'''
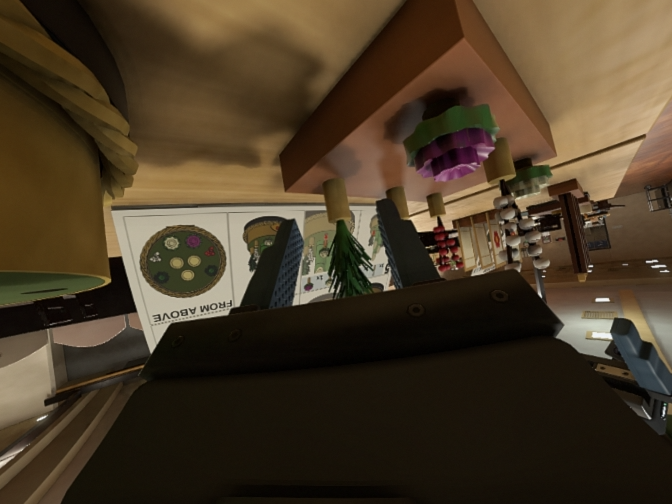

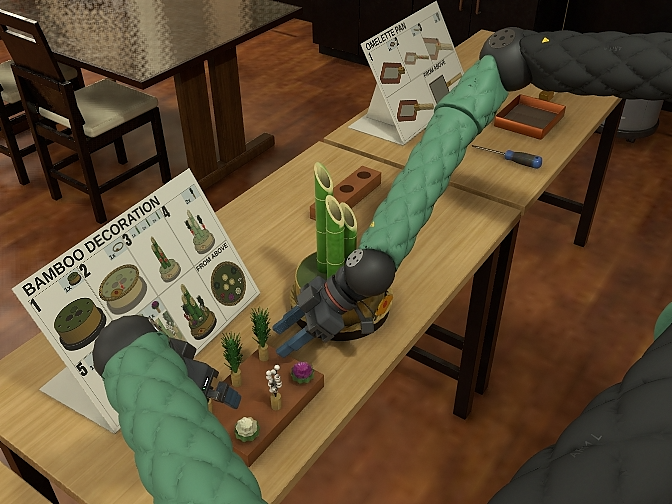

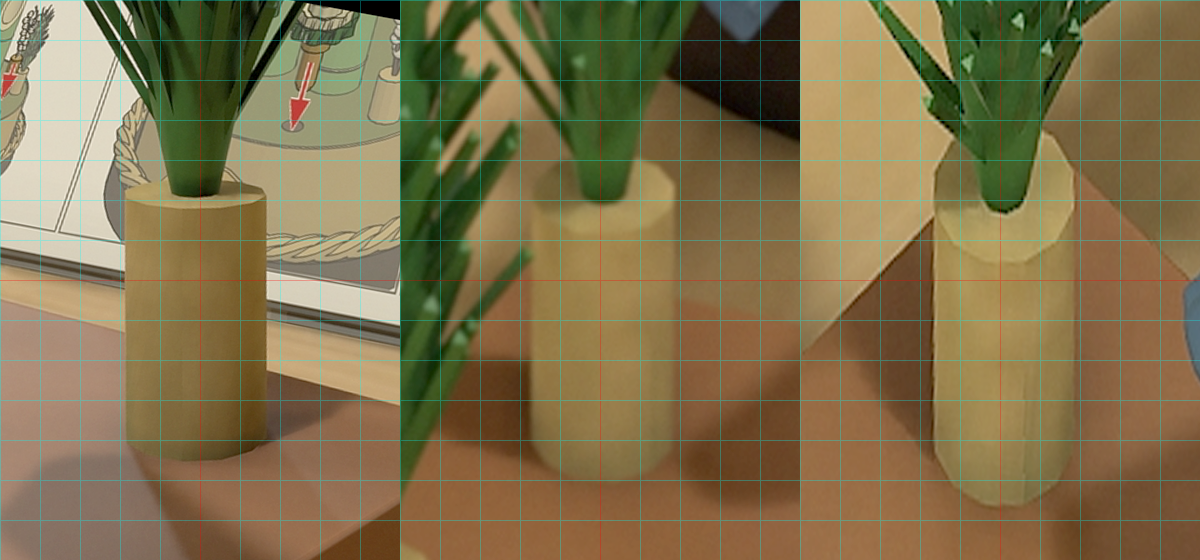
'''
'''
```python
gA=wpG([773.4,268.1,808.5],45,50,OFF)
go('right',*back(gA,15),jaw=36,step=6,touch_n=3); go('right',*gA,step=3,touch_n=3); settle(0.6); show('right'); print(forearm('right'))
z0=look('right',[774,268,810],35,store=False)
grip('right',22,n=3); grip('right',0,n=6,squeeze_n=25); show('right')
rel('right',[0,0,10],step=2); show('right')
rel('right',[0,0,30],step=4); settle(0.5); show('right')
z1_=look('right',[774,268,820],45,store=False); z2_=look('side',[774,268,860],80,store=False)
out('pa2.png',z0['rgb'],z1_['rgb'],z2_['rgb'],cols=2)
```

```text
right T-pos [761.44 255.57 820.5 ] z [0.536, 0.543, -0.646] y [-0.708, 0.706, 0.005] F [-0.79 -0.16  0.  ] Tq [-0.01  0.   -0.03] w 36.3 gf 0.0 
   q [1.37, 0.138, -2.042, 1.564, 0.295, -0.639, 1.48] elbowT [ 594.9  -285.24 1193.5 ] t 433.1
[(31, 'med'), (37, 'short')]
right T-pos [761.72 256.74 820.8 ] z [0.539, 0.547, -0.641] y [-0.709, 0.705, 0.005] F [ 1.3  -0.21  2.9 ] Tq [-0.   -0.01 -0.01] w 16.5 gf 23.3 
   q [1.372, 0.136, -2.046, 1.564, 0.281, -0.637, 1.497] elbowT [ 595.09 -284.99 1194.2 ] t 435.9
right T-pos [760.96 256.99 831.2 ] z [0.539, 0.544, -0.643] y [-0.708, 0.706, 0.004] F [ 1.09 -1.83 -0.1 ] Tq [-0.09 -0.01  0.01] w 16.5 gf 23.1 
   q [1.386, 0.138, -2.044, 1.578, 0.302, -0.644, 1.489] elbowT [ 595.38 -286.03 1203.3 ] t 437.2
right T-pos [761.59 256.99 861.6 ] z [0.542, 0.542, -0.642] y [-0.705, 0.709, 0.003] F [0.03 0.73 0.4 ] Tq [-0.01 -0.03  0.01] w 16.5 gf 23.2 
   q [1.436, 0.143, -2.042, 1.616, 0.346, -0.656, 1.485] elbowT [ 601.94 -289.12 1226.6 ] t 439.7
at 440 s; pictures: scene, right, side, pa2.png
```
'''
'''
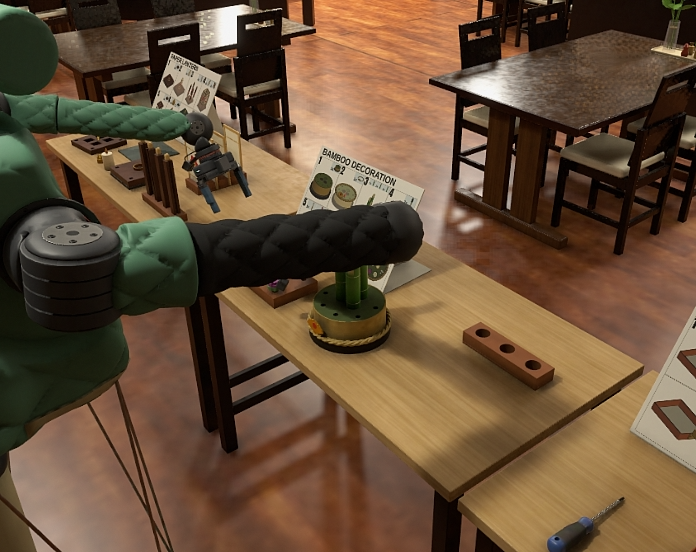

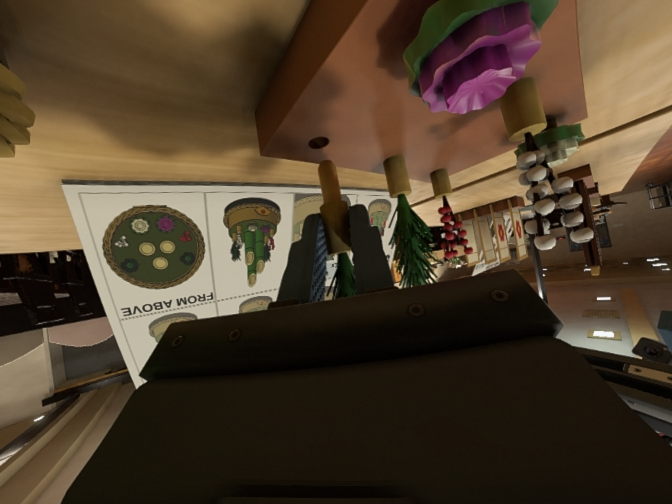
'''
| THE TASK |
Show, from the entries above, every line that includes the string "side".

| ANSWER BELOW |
z1_=look('right',[774,268,820],45,store=False); z2_=look('side',[774,268,860],80,store=False)
at 440 s; pictures: scene, right, side, pa2.png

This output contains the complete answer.